Sergent v. J. P. Honeycutt Coal Co.

CULLEN, Commissioner.

The appeal is from a judgment of the circuit court affirming an order of the Workmen’s Compensation Board which dismissed appellant’s claim for workmen’s compensation benefits.

*735Appellant’s claim for compensation was based upon an alleged back injury. He was examined by six physicians, five of whom testified on the hearing before the referee that there was no back injury. On this evidence the referee recommended that the claim be rejected and it was so ordered on February 6, 1962. On February 20 the appellant filed a motion for full hoard review and a motion requesting appointment of disinterested psychiatrists for the purpose of determining whether appellant was suffering from a disabling neurosis. The full board entered an order reciting the concurrence of the board in the findings and conclusions of the referee, but reciting further that the claim was being rejected on “still another basis,” namely, that the motion for full board review was not made within the time allowed by statute. This had the effect of overruling the motion for appointment of physicians under KRS 342.315 but the board later entered a separate order rejecting the motion on the ground that it was too late, having been filed after the expiration of the time allowed by statute for making a motion for full board review. These orders were affirmed by the circuit court.

Under KRS 342.280(1) a motion for full board review must be made within 14 days from “the date of the award.” The board was of the opinion that the day on which the award was entered must be counted as one of the 14 days, so that the motions filed on February 20 were one day late.
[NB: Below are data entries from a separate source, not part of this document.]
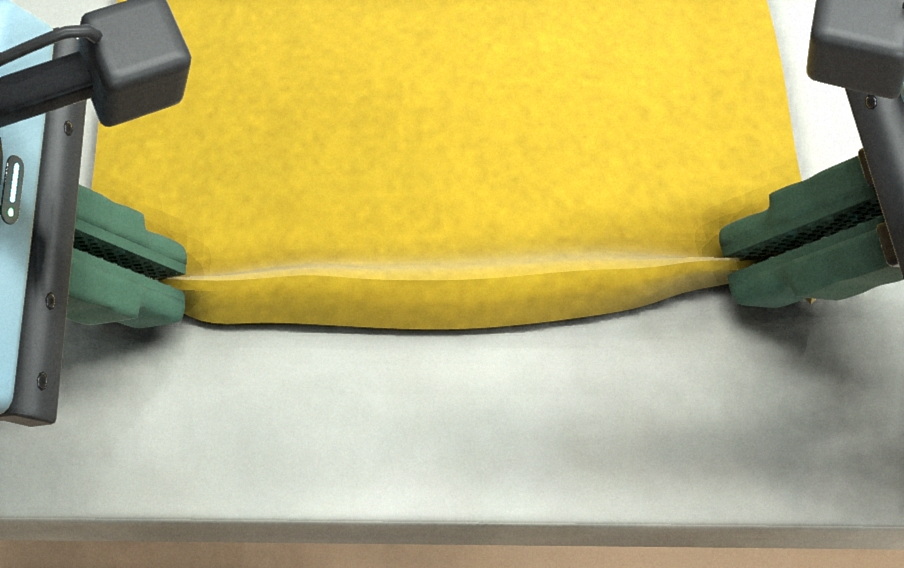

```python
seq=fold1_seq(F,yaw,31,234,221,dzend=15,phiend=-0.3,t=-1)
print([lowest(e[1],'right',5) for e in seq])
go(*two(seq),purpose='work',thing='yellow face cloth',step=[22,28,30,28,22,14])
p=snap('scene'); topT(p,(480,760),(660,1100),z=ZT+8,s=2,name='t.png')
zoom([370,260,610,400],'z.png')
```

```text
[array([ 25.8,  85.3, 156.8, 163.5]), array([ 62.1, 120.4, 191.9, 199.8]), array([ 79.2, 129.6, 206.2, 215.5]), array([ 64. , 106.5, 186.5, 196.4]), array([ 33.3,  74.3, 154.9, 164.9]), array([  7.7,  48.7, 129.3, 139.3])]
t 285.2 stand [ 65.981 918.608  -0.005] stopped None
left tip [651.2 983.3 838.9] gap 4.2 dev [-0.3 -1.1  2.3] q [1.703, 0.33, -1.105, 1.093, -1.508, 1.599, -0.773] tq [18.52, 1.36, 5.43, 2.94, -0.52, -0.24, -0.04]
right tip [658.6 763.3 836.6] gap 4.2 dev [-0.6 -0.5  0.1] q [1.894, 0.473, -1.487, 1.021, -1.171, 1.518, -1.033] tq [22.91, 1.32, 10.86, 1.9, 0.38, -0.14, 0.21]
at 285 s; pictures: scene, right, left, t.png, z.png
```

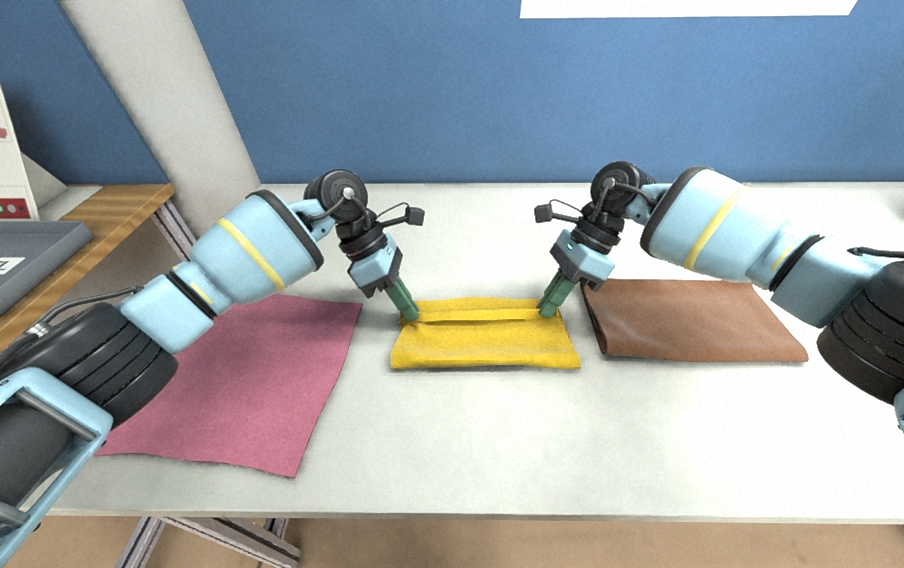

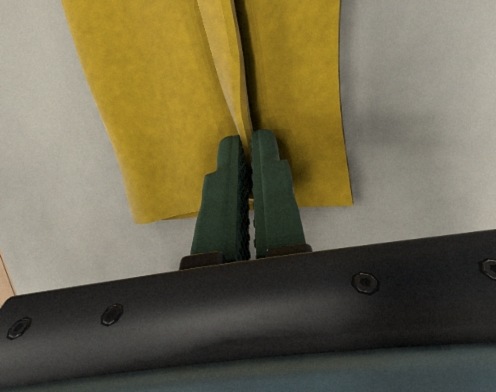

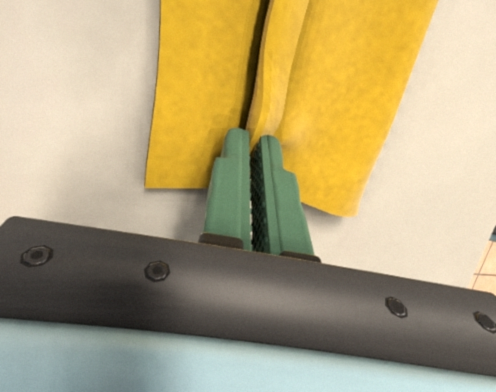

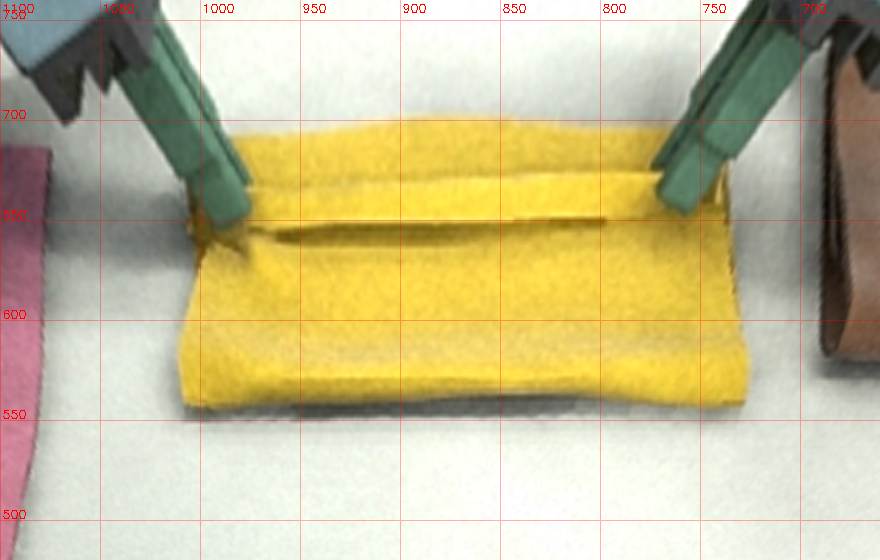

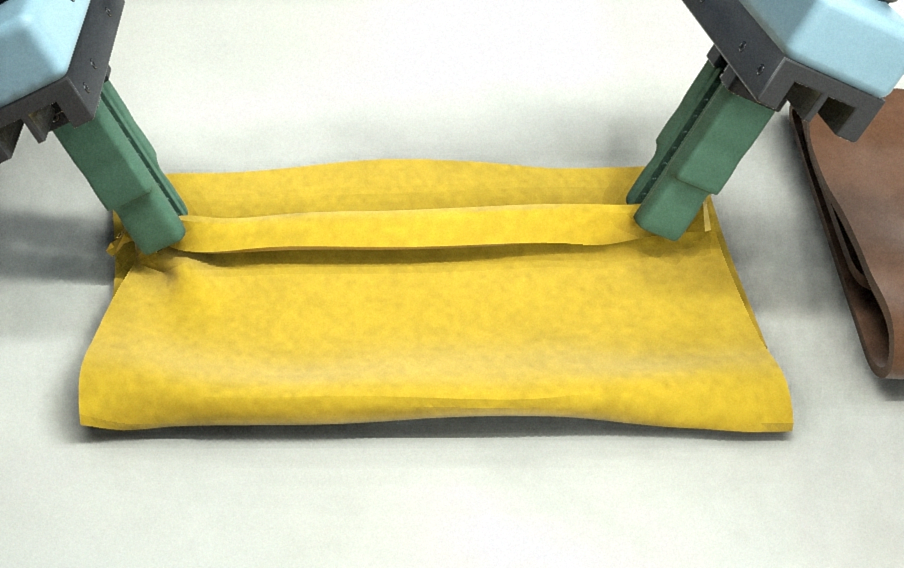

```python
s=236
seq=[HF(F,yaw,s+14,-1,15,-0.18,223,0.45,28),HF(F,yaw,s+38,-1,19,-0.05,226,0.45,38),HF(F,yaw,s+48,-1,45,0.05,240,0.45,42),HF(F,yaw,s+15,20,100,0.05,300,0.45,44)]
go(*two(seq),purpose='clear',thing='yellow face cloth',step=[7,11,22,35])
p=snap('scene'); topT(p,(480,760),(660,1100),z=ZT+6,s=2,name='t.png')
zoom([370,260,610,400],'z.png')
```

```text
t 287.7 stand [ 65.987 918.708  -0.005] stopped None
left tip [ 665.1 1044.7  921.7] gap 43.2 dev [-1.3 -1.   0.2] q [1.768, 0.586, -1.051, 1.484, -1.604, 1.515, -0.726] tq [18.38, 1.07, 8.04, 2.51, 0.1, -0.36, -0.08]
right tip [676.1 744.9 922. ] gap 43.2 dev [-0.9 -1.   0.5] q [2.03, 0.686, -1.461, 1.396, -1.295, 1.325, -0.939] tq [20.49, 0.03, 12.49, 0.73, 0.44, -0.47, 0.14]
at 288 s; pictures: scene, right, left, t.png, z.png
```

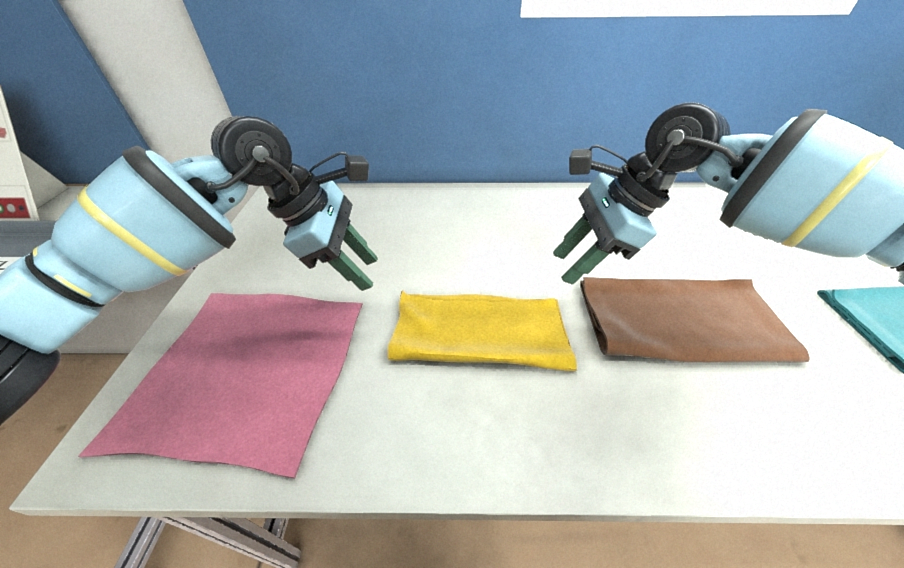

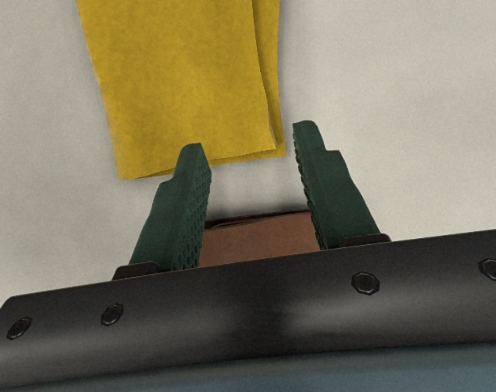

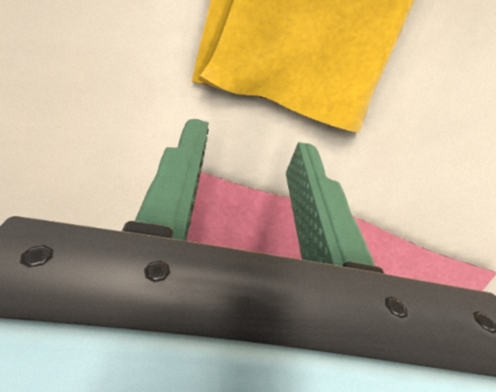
In this opinion the board was in error, failing to give proper significance to the fact that the statute calls for computation from the date of the award as distinguished from the making of the award (cf. KRS 342.285, which provides for an appeal to the circuit court within 20 days after the rendition of the award). KRS 446.030 provides that where the time is to be computed from the day of an event, that day is not to be included in the count. Our decisions are in accord. See Charles v. Big Jim Coal Co., Ky., 237 S.W.2d 68.

Although the board was in error in ruling that the motion for full board review was filed too late, no prejudice resulted from that ruling alone because the board did in fact review the record and concur in the findings of the referee.

However, a different situation is presented with regard to the motion for appointment of physicians, which the board rejected because of its erroneous view that this motion also was too late. Under KRS 342.315 the board had discretion whether or not to appoint disinterested physicians. A motion for such appointment could properly be made within the time allowed for the making of a motion for full board review. Jeane Francis Coal Co. v. Fields, 310 Ky. 122, 220 S.W.2d 107. Here, because of its erroneous impression that the motion was not filed in time, the board did not exercise its discretion but simply refused to consider the motion. It is our opinion that the board should have entertained the motion and made disposition of it according to its sound discretion. Under the liberal interpretation required to be given to the workmen’s compensation law we cannot say that the board could not in its discretion have granted the motion, even though it involved a theory of disability not presented before the referee and for which the claimant had presented no evidence.

The judgment is reversed with directions to enter judgment remanding the case to the Workmen’s Compensation Board for further proceedings in conformity with this opinion.